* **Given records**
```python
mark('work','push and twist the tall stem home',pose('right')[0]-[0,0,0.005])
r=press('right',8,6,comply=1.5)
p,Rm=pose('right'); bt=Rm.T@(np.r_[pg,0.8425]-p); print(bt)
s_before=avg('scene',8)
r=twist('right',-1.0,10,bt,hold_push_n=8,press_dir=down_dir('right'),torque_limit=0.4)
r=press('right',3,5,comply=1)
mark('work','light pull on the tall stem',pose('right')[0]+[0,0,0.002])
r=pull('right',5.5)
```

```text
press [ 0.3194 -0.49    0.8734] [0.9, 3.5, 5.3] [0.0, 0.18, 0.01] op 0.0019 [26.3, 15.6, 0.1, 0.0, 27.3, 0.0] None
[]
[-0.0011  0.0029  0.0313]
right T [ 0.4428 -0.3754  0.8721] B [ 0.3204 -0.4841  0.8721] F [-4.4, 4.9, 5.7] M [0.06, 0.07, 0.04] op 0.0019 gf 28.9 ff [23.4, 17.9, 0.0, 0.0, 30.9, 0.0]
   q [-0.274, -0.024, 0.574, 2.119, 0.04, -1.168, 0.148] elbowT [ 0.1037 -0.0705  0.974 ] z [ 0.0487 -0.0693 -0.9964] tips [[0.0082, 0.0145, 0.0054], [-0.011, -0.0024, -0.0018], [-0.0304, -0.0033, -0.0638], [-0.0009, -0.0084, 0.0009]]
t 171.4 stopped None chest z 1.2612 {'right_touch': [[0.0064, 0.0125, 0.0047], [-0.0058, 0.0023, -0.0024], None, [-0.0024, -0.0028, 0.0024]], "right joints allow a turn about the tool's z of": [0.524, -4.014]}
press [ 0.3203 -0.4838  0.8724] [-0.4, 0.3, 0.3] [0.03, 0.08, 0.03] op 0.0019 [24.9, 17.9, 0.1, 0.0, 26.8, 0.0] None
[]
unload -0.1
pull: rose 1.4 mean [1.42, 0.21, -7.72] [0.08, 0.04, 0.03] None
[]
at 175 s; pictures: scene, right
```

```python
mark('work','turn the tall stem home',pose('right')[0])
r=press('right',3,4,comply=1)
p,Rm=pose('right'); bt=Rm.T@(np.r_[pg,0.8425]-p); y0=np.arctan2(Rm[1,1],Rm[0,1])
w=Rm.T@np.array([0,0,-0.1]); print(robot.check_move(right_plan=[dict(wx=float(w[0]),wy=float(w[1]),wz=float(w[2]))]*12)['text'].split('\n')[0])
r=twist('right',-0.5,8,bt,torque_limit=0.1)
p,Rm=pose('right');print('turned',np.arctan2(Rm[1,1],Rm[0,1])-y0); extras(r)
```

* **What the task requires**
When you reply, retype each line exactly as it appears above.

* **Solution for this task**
```python
mark('work','push and twist the tall stem home',pose('right')[0]-[0,0,0.005])
r=press('right',8,6,comply=1.5)
p,Rm=pose('right'); bt=Rm.T@(np.r_[pg,0.8425]-p); print(bt)
s_before=avg('scene',8)
r=twist('right',-1.0,10,bt,hold_push_n=8,press_dir=down_dir('right'),torque_limit=0.4)
r=press('right',3,5,comply=1)
mark('work','light pull on the tall stem',pose('right')[0]+[0,0,0.002])
r=pull('right',5.5)
```

```text
press [ 0.3194 -0.49    0.8734] [0.9, 3.5, 5.3] [0.0, 0.18, 0.01] op 0.0019 [26.3, 15.6, 0.1, 0.0, 27.3, 0.0] None
[]
[-0.0011  0.0029  0.0313]
right T [ 0.4428 -0.3754  0.8721] B [ 0.3204 -0.4841  0.8721] F [-4.4, 4.9, 5.7] M [0.06, 0.07, 0.04] op 0.0019 gf 28.9 ff [23.4, 17.9, 0.0, 0.0, 30.9, 0.0]
   q [-0.274, -0.024, 0.574, 2.119, 0.04, -1.168, 0.148] elbowT [ 0.1037 -0.0705  0.974 ] z [ 0.0487 -0.0693 -0.9964] tips [[0.0082, 0.0145, 0.0054], [-0.011, -0.0024, -0.0018], [-0.0304, -0.0033, -0.0638], [-0.0009, -0.0084, 0.0009]]
t 171.4 stopped None chest z 1.2612 {'right_touch': [[0.0064, 0.0125, 0.0047], [-0.0058, 0.0023, -0.0024], None, [-0.0024, -0.0028, 0.0024]], "right joints allow a turn about the tool's z of": [0.524, -4.014]}
press [ 0.3203 -0.4838  0.8724] [-0.4, 0.3, 0.3] [0.03, 0.08, 0.03] op 0.0019 [24.9, 17.9, 0.1, 0.0, 26.8, 0.0] None
[]
unload -0.1
pull: rose 1.4 mean [1.42, 0.21, -7.72] [0.08, 0.04, 0.03] None
[]
at 175 s; pictures: scene, right
```

```python
mark('work','turn the tall stem home',pose('right')[0])
r=press('right',3,4,comply=1)
p,Rm=pose('right'); bt=Rm.T@(np.r_[pg,0.8425]-p); y0=np.arctan2(Rm[1,1],Rm[0,1])
w=Rm.T@np.array([0,0,-0.1]); print(robot.check_move(right_plan=[dict(wx=float(w[0]),wy=float(w[1]),wz=float(w[2]))]*12)['text'].split('\n')[0])
r=twist('right',-0.5,8,bt,torque_limit=0.1)
p,Rm=pose('right');print('turned',np.arctan2(Rm[1,1],Rm[0,1])-y0); extras(r)
```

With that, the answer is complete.